When it grew dark, she went out, thinking
she knew the place like the back of her hand,
but something was wrong. She got lost in arcades,
in streets with new names, in precincts
and walkways, and found that what was familiar

was only façade. Back in her hotel room, she stripped
and lay on the bed. As she slept, her skin sloughed
like a snake's, the skin of her legs like stockings, silvery,
sheer, like the long gloves of the skin of her arms,
the papery camisole from her chest a perfect match
for the tissuey socks of the skin of her feet. Her sleep
peeled her, lifted a honeymoon thong from her groin,
a delicate bra of skin from her breasts, and all of it
patterned A to Z; a small cross where her parents' skulls
grinned at the dark. Her new skin showed barely a mark.
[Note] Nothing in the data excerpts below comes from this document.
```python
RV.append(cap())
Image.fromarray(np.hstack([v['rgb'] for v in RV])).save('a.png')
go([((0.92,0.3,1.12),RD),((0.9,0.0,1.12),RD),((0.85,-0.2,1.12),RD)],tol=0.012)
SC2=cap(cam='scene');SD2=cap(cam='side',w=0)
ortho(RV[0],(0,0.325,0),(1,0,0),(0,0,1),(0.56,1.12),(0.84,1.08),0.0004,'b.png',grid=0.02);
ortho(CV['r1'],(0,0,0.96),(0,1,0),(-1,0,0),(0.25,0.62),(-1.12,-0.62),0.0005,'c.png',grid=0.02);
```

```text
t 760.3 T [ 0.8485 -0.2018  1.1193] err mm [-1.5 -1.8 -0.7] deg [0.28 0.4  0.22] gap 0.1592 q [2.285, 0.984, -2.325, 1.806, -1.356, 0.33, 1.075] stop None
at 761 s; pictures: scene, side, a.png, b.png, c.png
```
She woke and spread out the map on the floor. What
was she looking for? Her skin was her own small ghost,
a shroud to be dead in, a newspaper for old news
to be read in, gift-wrapping, litter, a suicide letter.
She left it there, dressed, checked out, got in the car.
As she drove, the town in the morning sun glittered
behind her. She ate up the miles. Her skin itched,
like a rash, like a slow burn, felt stretched, as though
it belonged to somebody else. Deep in the bone
old streets tunneled and burrowed, hunting for home.